日産リーフNISMO(FWD)
気分がアガる 2020.07.23 試乗記 ピュアEV「日産リーフ」のマイナーチェンジに合わせ、チューンドコンプリートモデル「リーフNISMO」も進化。ステアリングギアボックスやサスペンションを改良し磨きをかけたという走りを、同社のテストコース「グランドライブ」で確かめた。ベース車両に合わせてマイチェン
これまでの経緯を振り返れば、誕生から現在までの道のりは決して順風満帆というわけでなかったことは明らか。それでもフルモデルチェンジや航続距離の大幅延長といったビッグイベントを経験し、初代モデルの発売から間もなく10周年を迎えるのが日産のピュアEV、リーフというモデルである。

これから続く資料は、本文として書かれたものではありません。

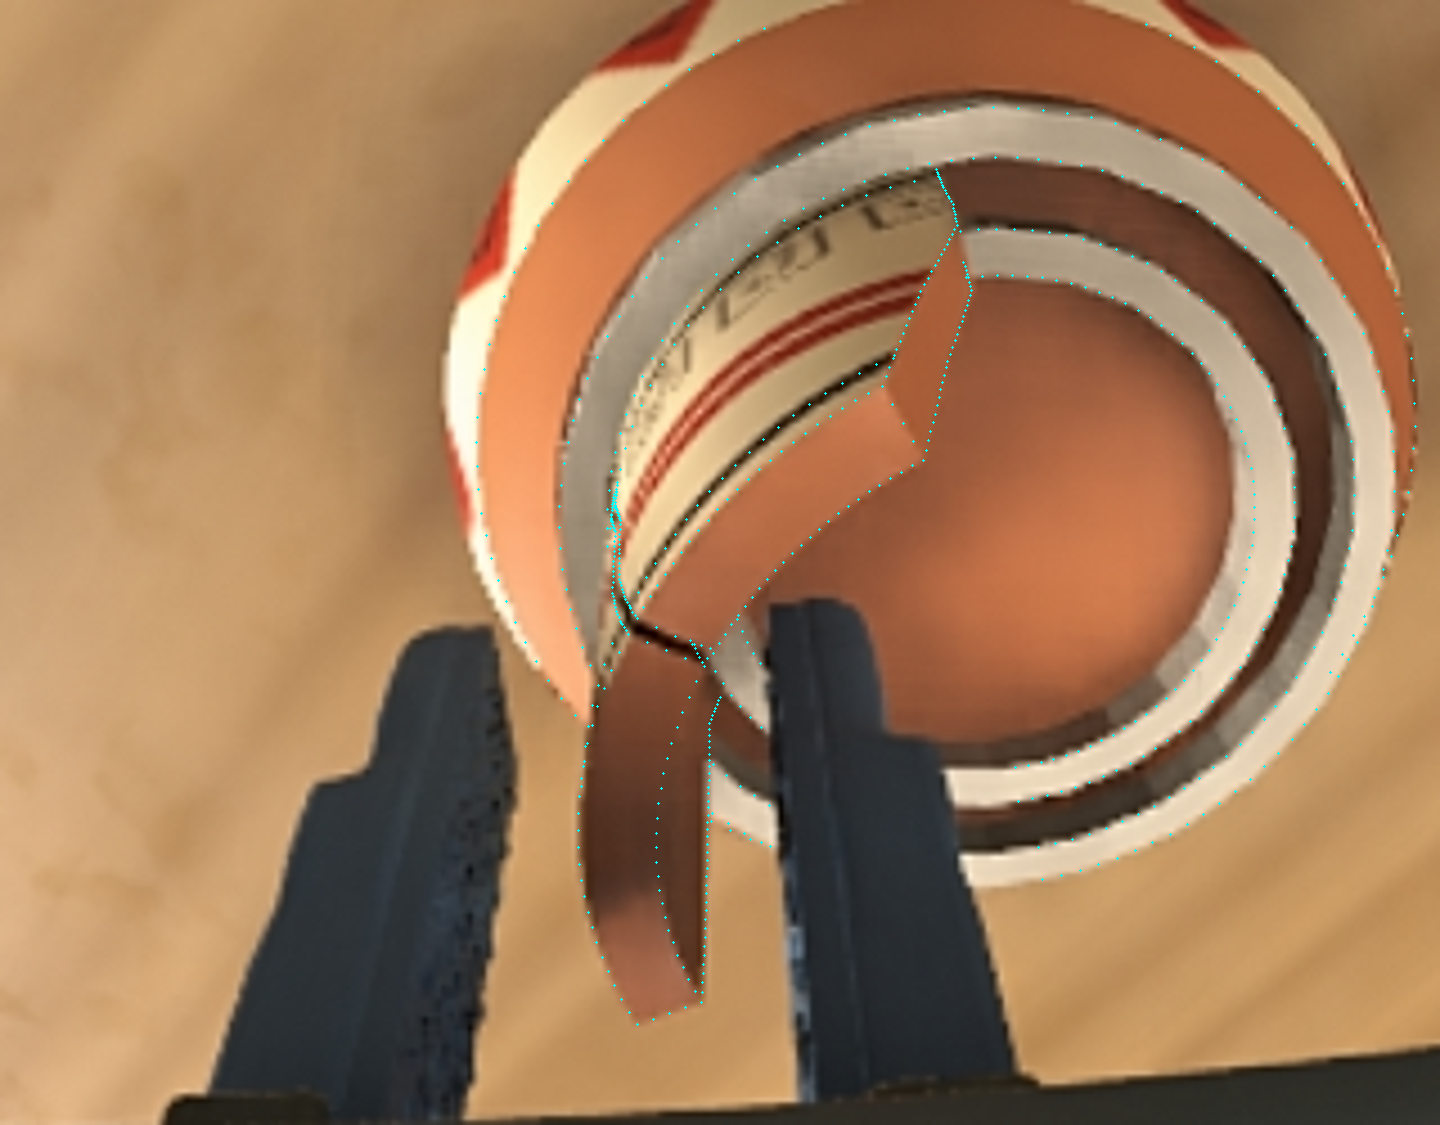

事実上「大手自動車メーカーが手がけた世界初の量販EV」と紹介でき、実際日産はリーフに対して“継続は力なり”という文字通り地道な取り組みを続けてきた。その結果、街で目にする機会が大幅に増えたのは間違いない。いつか“世界の誰もがEVを普通に乗りこなす”時がやってきたあかつきには、そうしたきっかけを作り出したモデルのひとつとして日産リーフの名が語り継がれることになるだろう。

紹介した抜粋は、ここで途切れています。